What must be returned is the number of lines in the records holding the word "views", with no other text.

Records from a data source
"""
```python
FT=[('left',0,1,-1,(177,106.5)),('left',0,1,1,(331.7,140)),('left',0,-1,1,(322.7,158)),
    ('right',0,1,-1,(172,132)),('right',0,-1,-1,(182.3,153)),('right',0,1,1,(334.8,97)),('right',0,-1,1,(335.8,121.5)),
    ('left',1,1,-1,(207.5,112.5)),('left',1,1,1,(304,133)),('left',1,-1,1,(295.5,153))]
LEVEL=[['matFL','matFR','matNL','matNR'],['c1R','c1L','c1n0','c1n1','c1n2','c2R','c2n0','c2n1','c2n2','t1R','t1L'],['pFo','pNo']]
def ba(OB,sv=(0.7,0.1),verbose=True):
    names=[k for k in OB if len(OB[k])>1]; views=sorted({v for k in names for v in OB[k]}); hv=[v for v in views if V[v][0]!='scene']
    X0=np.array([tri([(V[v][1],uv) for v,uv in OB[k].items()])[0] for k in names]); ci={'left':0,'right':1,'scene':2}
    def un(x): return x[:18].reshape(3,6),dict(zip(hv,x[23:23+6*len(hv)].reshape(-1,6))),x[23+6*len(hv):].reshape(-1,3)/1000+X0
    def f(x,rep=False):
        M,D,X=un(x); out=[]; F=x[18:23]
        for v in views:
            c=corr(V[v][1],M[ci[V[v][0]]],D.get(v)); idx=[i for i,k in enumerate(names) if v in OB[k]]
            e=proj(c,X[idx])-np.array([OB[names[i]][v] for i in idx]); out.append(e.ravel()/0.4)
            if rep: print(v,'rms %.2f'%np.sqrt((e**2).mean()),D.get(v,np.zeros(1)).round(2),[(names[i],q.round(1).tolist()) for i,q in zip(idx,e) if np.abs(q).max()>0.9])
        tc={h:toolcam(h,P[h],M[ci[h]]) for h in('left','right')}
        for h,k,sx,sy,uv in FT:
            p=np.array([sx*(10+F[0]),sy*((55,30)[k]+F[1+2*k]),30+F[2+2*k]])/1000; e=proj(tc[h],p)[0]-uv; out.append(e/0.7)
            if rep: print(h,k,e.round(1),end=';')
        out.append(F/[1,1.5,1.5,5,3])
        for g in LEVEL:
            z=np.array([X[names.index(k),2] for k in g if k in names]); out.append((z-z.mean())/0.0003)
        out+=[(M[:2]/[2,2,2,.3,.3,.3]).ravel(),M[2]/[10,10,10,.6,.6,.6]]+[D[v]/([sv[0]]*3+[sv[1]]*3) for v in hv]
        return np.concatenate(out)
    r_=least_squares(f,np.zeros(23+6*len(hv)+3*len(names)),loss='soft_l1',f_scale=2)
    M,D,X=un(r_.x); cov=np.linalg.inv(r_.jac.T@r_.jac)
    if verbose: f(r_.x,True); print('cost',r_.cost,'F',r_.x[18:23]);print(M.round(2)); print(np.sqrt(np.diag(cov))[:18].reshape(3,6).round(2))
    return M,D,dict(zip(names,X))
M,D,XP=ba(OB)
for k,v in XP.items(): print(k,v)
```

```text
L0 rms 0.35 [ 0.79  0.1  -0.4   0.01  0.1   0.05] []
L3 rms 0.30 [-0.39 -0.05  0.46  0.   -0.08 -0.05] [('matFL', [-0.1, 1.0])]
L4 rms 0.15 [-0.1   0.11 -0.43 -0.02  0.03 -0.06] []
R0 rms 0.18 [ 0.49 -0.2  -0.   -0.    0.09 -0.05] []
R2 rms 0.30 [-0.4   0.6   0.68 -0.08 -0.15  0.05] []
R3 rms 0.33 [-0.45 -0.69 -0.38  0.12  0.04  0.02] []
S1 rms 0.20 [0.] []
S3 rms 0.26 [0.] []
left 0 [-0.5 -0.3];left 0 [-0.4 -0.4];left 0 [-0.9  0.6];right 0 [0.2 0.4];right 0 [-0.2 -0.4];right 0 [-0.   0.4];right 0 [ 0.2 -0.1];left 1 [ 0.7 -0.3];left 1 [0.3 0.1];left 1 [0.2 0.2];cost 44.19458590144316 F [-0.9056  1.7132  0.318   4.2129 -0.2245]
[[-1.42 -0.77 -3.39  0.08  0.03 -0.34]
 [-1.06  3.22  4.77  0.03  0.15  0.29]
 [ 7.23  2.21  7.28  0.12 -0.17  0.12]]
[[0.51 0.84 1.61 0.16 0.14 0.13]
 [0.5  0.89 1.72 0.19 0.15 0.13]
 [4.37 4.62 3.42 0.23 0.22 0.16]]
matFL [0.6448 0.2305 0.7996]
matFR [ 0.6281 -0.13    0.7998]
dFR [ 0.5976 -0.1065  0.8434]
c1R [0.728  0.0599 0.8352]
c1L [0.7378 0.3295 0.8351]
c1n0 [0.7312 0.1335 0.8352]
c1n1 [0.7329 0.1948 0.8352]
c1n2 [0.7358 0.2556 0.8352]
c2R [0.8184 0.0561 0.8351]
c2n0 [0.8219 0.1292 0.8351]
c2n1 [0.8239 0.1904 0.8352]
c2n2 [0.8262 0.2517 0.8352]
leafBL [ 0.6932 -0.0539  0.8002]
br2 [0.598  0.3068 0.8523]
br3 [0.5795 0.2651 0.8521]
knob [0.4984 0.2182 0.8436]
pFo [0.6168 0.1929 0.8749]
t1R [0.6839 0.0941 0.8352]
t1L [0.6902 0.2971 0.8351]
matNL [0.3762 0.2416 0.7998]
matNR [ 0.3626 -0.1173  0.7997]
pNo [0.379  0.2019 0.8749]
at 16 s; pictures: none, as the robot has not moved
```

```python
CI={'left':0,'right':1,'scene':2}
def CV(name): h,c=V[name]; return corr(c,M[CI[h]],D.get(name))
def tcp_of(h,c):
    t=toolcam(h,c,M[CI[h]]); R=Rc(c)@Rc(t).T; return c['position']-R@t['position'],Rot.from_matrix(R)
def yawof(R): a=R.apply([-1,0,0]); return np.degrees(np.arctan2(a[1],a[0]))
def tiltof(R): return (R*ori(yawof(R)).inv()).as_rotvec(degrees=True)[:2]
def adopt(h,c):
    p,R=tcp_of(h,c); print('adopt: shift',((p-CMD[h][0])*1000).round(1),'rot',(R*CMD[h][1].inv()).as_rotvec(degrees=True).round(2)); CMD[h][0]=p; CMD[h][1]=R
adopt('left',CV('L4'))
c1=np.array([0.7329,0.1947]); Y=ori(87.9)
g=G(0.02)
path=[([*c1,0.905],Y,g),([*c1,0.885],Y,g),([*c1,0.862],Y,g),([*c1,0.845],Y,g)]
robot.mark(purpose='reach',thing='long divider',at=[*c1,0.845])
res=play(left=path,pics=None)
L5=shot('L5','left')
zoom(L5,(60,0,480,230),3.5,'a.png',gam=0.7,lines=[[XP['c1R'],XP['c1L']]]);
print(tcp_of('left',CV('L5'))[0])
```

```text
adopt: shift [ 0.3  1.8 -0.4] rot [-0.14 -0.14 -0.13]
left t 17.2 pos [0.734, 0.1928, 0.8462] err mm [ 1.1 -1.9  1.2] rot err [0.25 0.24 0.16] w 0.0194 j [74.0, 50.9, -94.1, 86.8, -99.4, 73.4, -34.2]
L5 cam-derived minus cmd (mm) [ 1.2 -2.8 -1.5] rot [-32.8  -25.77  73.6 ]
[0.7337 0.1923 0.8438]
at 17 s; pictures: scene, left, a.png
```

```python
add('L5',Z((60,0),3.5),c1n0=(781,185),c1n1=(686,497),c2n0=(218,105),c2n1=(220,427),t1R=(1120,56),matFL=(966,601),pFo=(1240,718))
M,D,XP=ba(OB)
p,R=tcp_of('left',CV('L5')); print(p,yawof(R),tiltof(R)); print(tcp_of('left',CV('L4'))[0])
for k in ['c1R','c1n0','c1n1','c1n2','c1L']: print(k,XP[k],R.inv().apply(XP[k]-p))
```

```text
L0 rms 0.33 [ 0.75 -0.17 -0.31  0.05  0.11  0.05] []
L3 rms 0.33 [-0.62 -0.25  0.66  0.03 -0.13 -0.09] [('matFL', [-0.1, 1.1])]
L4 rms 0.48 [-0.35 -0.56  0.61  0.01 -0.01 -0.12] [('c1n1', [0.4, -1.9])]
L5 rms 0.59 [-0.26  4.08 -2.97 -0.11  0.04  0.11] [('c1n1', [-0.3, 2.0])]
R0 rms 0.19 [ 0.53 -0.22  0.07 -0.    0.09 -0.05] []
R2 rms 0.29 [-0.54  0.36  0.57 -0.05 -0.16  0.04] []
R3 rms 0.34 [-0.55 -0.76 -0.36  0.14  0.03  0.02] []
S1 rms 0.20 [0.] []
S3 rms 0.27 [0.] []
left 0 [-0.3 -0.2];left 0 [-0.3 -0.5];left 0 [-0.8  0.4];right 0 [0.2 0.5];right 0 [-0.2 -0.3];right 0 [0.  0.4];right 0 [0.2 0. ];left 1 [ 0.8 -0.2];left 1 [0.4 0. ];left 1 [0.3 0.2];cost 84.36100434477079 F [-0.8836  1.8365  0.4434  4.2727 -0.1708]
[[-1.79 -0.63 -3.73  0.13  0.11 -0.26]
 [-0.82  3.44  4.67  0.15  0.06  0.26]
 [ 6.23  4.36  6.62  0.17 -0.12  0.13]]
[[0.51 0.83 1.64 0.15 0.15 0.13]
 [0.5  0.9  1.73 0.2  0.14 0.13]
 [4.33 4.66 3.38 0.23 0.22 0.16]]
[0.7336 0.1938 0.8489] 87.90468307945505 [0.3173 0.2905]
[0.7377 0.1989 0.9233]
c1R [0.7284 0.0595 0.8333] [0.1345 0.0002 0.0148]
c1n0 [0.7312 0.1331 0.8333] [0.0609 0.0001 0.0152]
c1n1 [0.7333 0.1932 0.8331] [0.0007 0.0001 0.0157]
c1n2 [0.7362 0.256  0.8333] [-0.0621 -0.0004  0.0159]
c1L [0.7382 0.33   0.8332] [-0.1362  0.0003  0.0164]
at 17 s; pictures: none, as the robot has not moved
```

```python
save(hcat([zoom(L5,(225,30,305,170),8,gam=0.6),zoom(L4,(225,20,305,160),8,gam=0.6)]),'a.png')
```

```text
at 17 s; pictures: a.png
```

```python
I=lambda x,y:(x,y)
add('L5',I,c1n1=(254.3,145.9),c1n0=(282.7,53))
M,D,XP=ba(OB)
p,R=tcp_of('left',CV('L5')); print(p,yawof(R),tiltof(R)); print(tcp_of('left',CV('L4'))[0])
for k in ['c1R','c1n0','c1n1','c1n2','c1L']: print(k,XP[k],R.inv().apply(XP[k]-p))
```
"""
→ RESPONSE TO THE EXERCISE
2